Restless dog syndrome
I learned a very short sentence in German. Mein hund. Probably it’s not even a complete sentence, but since it’s only 5 a.m. on a Saturday morning and I am not close to thinking in complete sentences yet … I can’t be sure.
I learned this after wanting to learn some German, and because ‘mein hund’ is slowly driving me to the brink madness. And ‘mein hund’ is of late, at the forefront of my ‘things that come out of my mouth to mention when called upon to answer the “how are you?” question.’
I do not sleep through the night anymore.
It’s like having a newborn in the house again. Only, without the instant dissipation of frustration and loathing for sleep deprivation I experienced when I did lay eyes on my actual baby. (18 years ago)
Lack of sleep has taken its toll. I can’t remember the last time I hit REM mode during the night. And I would remember. Yes I would. I have a knack for remembering my dreams.

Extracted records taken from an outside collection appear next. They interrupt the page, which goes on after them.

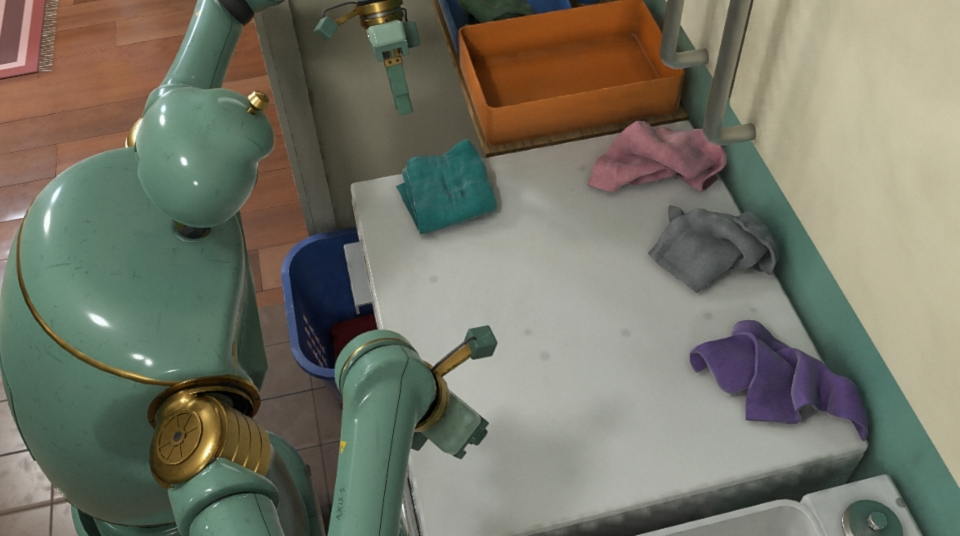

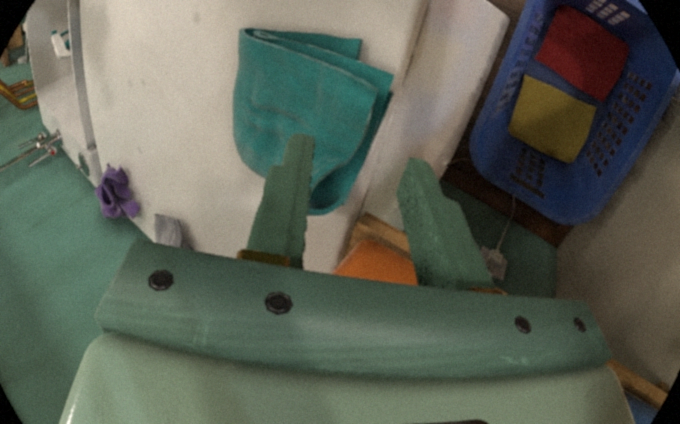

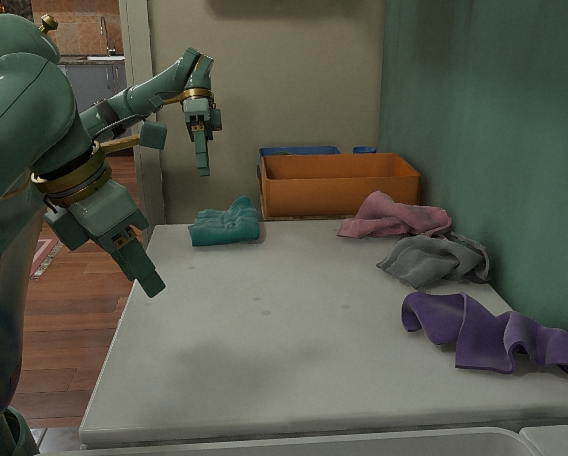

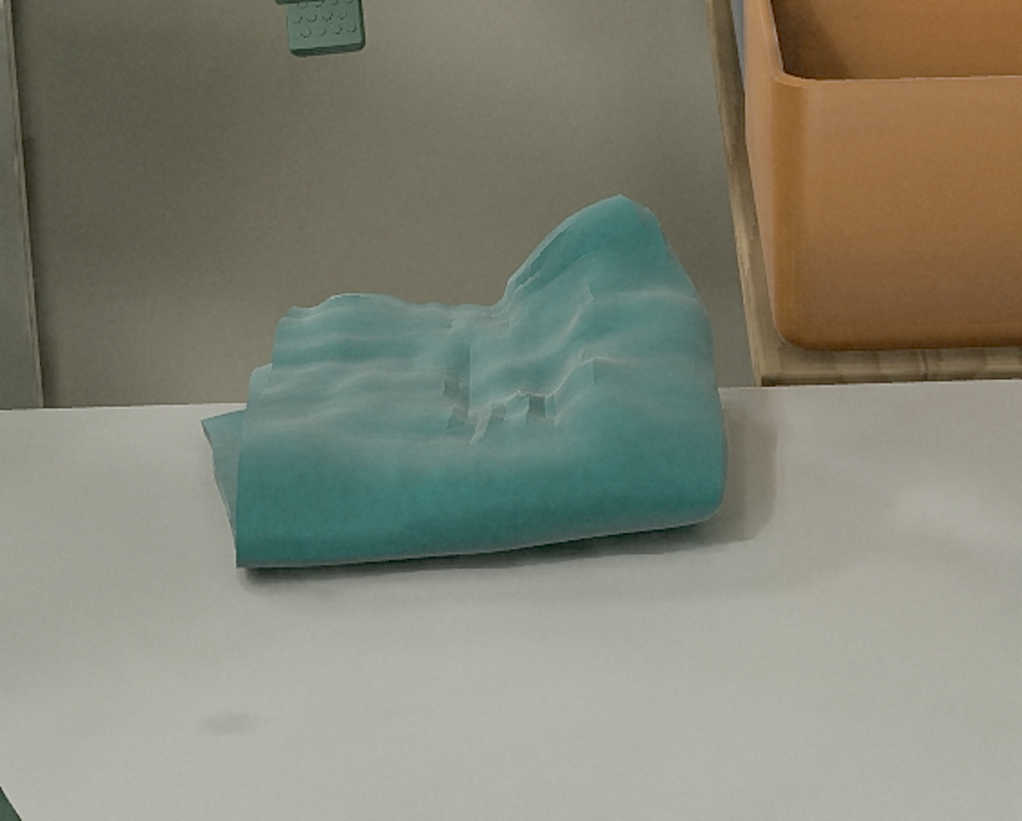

My only dream currently is that of an entire night with my eyelids touching.
Not the left and the right ones … the top and the bottom ones.
And why I had to clarify that is a testament to the fact that I’ve probably rolled and crossed my eyes so many times in the past few months to actually convince my tired brain the first scenario is actually possible! (And yes, I’ve gone from possible incomplete sentences to definite run-on sentences, that’s what mein hund has brought me to!)
SO there’s that going on.
Can’t focus, losing weight (What that has to do with lack of sleep, I don’t know. Probably due to increased nocturnal exercising and lack of daytime energy to chew.)
She has the audacity now, after I’ve given up on any chance at more Z catching, to lay adorably at the foot of the bed, head rested on her paws – and nap.
I should go crawl over to the edge of the bed, stare at her, breathe in her face and *thwack* the wall with something that would make a similar sound to that of her tail. Turn-about is fair play.
I would do it too! If I weren’t lacking the energy and motor skills to crawl over near her.